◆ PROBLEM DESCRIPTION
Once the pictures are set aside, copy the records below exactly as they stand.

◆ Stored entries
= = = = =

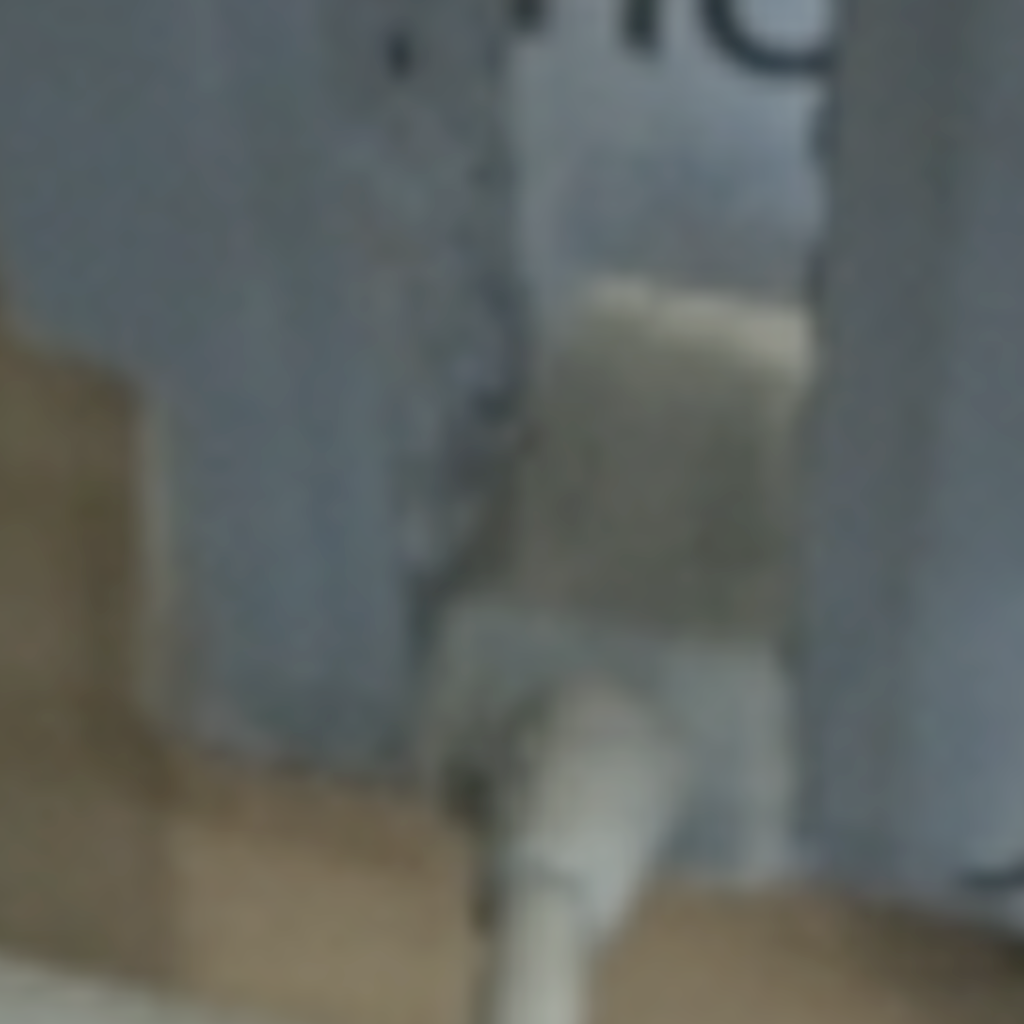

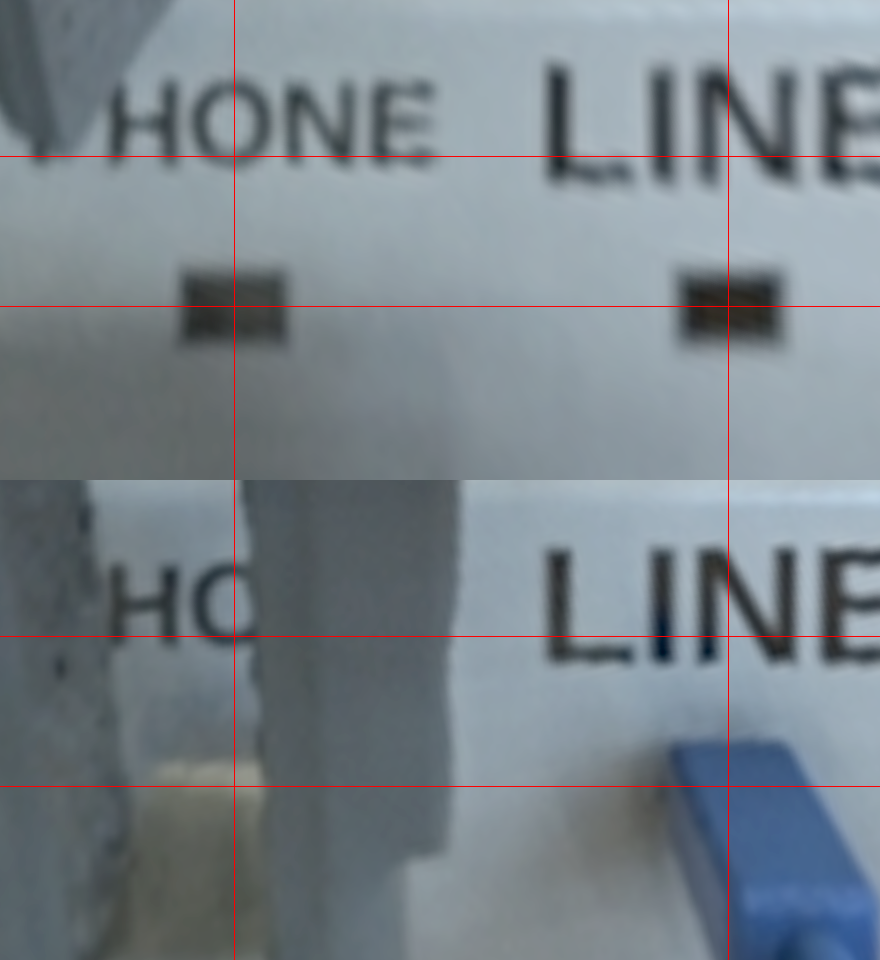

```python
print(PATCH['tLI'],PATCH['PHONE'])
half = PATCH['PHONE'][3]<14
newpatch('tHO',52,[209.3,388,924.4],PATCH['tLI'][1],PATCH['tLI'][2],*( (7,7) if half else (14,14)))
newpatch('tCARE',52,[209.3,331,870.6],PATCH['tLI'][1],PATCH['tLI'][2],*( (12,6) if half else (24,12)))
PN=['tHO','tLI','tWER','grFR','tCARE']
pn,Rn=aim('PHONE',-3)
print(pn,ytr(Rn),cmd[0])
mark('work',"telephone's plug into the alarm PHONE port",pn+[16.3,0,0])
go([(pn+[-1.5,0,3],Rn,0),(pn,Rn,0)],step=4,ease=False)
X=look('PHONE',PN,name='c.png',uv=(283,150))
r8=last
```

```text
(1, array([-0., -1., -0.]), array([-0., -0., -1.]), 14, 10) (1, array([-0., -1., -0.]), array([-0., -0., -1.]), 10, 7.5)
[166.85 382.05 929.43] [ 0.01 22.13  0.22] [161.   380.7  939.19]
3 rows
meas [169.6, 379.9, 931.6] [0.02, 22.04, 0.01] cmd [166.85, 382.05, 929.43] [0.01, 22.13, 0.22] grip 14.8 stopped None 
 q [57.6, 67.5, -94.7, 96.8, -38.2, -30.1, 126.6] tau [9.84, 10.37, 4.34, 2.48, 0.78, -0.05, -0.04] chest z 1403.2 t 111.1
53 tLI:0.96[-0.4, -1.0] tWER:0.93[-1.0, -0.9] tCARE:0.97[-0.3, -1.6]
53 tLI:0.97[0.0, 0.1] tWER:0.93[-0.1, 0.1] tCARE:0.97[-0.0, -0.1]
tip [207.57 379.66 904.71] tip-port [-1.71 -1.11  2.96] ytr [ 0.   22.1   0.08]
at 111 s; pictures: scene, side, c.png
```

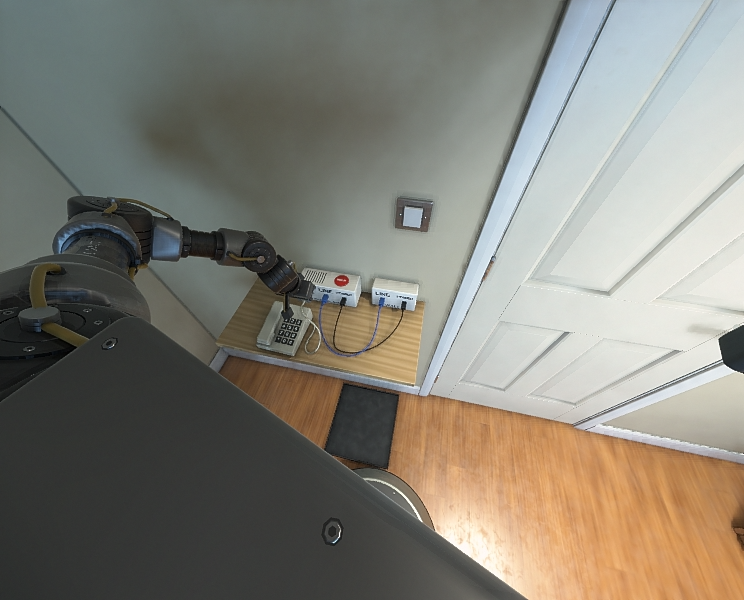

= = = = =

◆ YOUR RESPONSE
```python
print(PATCH['tLI'],PATCH['PHONE'])
half = PATCH['PHONE'][3]<14
newpatch('tHO',52,[209.3,388,924.4],PATCH['tLI'][1],PATCH['tLI'][2],*( (7,7) if half else (14,14)))
newpatch('tCARE',52,[209.3,331,870.6],PATCH['tLI'][1],PATCH['tLI'][2],*( (12,6) if half else (24,12)))
PN=['tHO','tLI','tWER','grFR','tCARE']
pn,Rn=aim('PHONE',-3)
print(pn,ytr(Rn),cmd[0])
mark('work',"telephone's plug into the alarm PHONE port",pn+[16.3,0,0])
go([(pn+[-1.5,0,3],Rn,0),(pn,Rn,0)],step=4,ease=False)
X=look('PHONE',PN,name='c.png',uv=(283,150))
r8=last
```

```text
(1, array([-0., -1., -0.]), array([-0., -0., -1.]), 14, 10) (1, array([-0., -1., -0.]), array([-0., -0., -1.]), 10, 7.5)
[166.85 382.05 929.43] [ 0.01 22.13  0.22] [161.   380.7  939.19]
3 rows
meas [169.6, 379.9, 931.6] [0.02, 22.04, 0.01] cmd [166.85, 382.05, 929.43] [0.01, 22.13, 0.22] grip 14.8 stopped None 
 q [57.6, 67.5, -94.7, 96.8, -38.2, -30.1, 126.6] tau [9.84, 10.37, 4.34, 2.48, 0.78, -0.05, -0.04] chest z 1403.2 t 111.1
53 tLI:0.96[-0.4, -1.0] tWER:0.93[-1.0, -0.9] tCARE:0.97[-0.3, -1.6]
53 tLI:0.97[0.0, 0.1] tWER:0.93[-0.1, 0.1] tCARE:0.97[-0.0, -0.1]
tip [207.57 379.66 904.71] tip-port [-1.71 -1.11  2.96] ytr [ 0.   22.1   0.08]
at 111 s; pictures: scene, side, c.png
```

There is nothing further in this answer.